C.A : Il était touchant, pudique mais en même temps parfois assez méchant. Un peu bourgeoise. Très raciste quelques fois, la Pacadis ! Mais avec sa chemise blanche élimée, grise a force d’être portée, pleine de taches et avec les pellicules sur les épaules, c’était LE personnage de la nuit. Il avait sa rubrique quotidienne dans Libération,« Night Clubbing », avec un rapport qui frisait parfois l’outrance. Quand il racontait qu’il avait touché untel dans les toilettes, je suis pas sûr que cela faisait plaisir à l’intéressé. Alain était un mondain intime. Il relatait souvent des situations provocantes, voire choquantes. Mais c’était un type fidèle, il était là tous les jours, Alain a du vivre sur le dos du Palace pendant trois ans. Il n’avait jamais de fric, alors on lui donnait un billet de 500 balles dans la poche. Trois jours après, ça recommençait. C’était quelqu’un qu’on aimait particulièrement et qui était pourtant quelque part à l’opposé de Fabrice. Parfois, t’avais envie de lui dire : vas te laver, là parce que ça pue !

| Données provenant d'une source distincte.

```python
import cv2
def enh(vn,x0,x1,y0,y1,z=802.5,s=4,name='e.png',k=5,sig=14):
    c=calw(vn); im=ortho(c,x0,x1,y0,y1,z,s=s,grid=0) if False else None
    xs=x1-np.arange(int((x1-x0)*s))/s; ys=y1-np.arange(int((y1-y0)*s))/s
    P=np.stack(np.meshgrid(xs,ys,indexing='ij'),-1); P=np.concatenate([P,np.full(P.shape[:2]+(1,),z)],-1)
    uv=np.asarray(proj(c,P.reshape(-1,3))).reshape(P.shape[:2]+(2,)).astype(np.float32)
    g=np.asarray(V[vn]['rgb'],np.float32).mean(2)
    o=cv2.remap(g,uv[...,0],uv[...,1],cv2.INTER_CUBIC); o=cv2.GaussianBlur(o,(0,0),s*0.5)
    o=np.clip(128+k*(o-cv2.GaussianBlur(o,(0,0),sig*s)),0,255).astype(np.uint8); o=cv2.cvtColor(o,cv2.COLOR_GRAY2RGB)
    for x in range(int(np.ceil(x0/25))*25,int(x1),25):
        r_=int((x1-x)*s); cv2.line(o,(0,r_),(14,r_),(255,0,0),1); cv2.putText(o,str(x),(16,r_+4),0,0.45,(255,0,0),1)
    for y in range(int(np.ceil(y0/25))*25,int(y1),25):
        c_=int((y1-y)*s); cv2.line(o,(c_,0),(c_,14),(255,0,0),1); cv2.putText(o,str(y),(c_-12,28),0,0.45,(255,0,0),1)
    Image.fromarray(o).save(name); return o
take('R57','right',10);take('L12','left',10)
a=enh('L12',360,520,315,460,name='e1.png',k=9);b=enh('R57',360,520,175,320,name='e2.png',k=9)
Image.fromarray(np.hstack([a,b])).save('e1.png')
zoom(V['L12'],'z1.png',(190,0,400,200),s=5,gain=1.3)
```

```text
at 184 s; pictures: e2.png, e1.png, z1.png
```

Chaque soir après les concerts il y avait un dîner avec le groupe et sa maison de disques, Alain débarquait et s’installait simplement. Et nul ne lui a jamais rien dit. Et pourtant il n’a jamais rien payé ! »
Mon Palace à moi.
Au tournant des années 80, en devenant journaliste pour Rock & Folk puis BEST, je choisissais aussi de faire du Palace ma résidence secondaire. Car chaque soir, un concert exceptionnel attirait la faune des critiques rock dans l’antre joyeux de Fabrice Emaer. Chacun sait que les journalistes sont systématiquement en retard. Aussi, lorsque j’arrivais au Palace, généralement tous les spectateurs étaient placés devant moi. Mais j’avais alors une technique imparable : les cendriers sur pied étaient assez larges, en forme de cubes. J’en réunissais deux et je montais dessus gagnant ainsi facilement 80 cm et une vision panoramique de la scène du Palace.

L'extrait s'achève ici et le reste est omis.